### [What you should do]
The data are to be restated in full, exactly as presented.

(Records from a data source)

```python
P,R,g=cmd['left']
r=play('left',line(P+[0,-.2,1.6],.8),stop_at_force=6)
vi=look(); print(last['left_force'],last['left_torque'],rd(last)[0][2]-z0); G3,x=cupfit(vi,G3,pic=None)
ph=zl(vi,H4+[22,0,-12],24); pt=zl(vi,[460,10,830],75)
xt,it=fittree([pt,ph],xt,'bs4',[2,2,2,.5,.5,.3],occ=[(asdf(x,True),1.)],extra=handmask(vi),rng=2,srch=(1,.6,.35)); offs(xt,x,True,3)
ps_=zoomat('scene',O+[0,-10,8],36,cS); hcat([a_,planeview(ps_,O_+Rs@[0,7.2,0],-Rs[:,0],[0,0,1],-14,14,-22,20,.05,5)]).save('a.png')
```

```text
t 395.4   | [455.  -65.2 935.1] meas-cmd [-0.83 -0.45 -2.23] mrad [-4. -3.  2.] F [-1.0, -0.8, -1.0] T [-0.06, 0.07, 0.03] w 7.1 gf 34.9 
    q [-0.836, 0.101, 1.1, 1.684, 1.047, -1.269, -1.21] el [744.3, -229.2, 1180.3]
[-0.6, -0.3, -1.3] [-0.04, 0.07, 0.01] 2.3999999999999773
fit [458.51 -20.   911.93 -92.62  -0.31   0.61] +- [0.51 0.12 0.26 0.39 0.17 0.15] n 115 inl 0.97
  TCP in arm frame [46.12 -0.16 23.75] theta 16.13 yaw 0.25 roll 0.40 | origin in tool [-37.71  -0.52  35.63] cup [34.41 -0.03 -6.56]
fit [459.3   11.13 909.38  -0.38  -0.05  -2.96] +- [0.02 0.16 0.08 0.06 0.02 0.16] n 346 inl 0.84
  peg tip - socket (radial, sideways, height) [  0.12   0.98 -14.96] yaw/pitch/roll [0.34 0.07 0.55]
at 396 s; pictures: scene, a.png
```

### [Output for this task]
```python
P,R,g=cmd['left']
r=play('left',line(P+[0,-.2,1.6],.8),stop_at_force=6)
vi=look(); print(last['left_force'],last['left_torque'],rd(last)[0][2]-z0); G3,x=cupfit(vi,G3,pic=None)
ph=zl(vi,H4+[22,0,-12],24); pt=zl(vi,[460,10,830],75)
xt,it=fittree([pt,ph],xt,'bs4',[2,2,2,.5,.5,.3],occ=[(asdf(x,True),1.)],extra=handmask(vi),rng=2,srch=(1,.6,.35)); offs(xt,x,True,3)
ps_=zoomat('scene',O+[0,-10,8],36,cS); hcat([a_,planeview(ps_,O_+Rs@[0,7.2,0],-Rs[:,0],[0,0,1],-14,14,-22,20,.05,5)]).save('a.png')
```

```text
t 395.4   | [455.  -65.2 935.1] meas-cmd [-0.83 -0.45 -2.23] mrad [-4. -3.  2.] F [-1.0, -0.8, -1.0] T [-0.06, 0.07, 0.03] w 7.1 gf 34.9 
    q [-0.836, 0.101, 1.1, 1.684, 1.047, -1.269, -1.21] el [744.3, -229.2, 1180.3]
[-0.6, -0.3, -1.3] [-0.04, 0.07, 0.01] 2.3999999999999773
fit [458.51 -20.   911.93 -92.62  -0.31   0.61] +- [0.51 0.12 0.26 0.39 0.17 0.15] n 115 inl 0.97
  TCP in arm frame [46.12 -0.16 23.75] theta 16.13 yaw 0.25 roll 0.40 | origin in tool [-37.71  -0.52  35.63] cup [34.41 -0.03 -6.56]
fit [459.3   11.13 909.38  -0.38  -0.05  -2.96] +- [0.02 0.16 0.08 0.06 0.02 0.16] n 346 inl 0.84
  peg tip - socket (radial, sideways, height) [  0.12   0.98 -14.96] yaw/pitch/roll [0.34 0.07 0.55]
at 396 s; pictures: scene, a.png
```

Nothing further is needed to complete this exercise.